If the voluntary 20% of participants achieved a success rate of 50%, and the overall success rate for all participants was 20%, then of the total, 50% x 20% = 10% or half the successes came from those who would have voluntarily enrolled. With an overall success rate of 20%, this means that only 10% or half the successes came from the 75% of participants who would not have voluntarily enrolled, but were enrolled by default. This means that the success rate for those 75% was only 10% divided by 75% = 13.33%.
On the other hand, it may also be the case that those who are most likely to voluntarily enroll are already healthier than the average member of the population, precisely because they are more motivated and concerned about their health. In such a case, the success rate among default participants may be lower, while the success gain, the economic benefit to the employer, may be higher. Since it is the gain due to success, not just the sheer proportion of participants who succeed, that determines the overall economic impact for employers, a higher success gain, even with a lower success rate, may prove to be better than a higher rate and lower value.

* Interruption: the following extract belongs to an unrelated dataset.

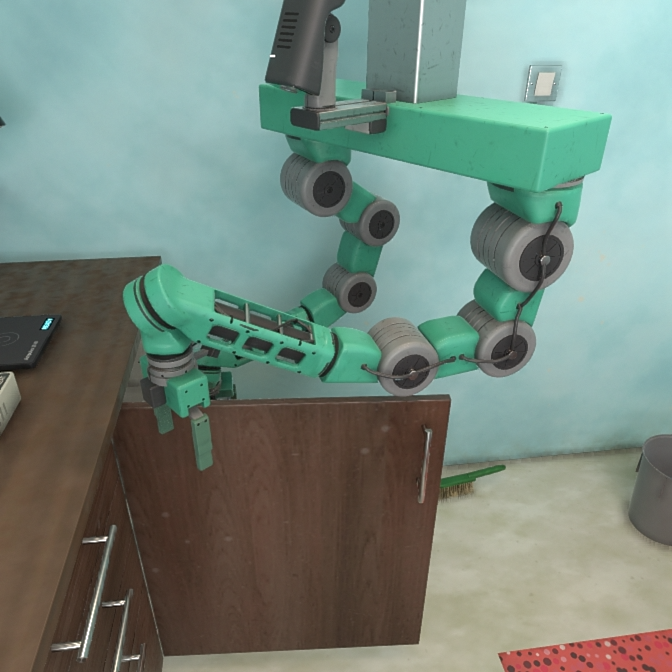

In the example used above, if the 20% voluntary participants have a 50% success rate with a $400 average success gain for each, they contribute 50% x $400 = $200 per participant to the total gain. If the 75% “default” participants, thanks to being at higher risk and more impaired to begin with, contribute as much as $200 divided by their 13.33% success rate = a $1500 average gain per success, their gain per participant will just as great as that for the voluntary group. In any case, as long as their average gain per participant is greater than their cost per participant, they are adding to the net value of the EHM investment by participating.

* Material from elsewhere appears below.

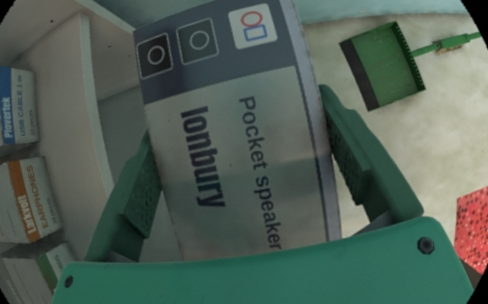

As long as the average success gain among default participants is positive, on average, the EHM client is ahead. By the same token, if the average success gain per voluntary participant happens not to be positive, due to their being “too” healthy in the first place, then their participation can be a drain on the overall gain when a default participation strategy is used. The only way to discover the effects of the default strategy is to use it and compare its results to that of voluntary enrollment options, both with and without incentives.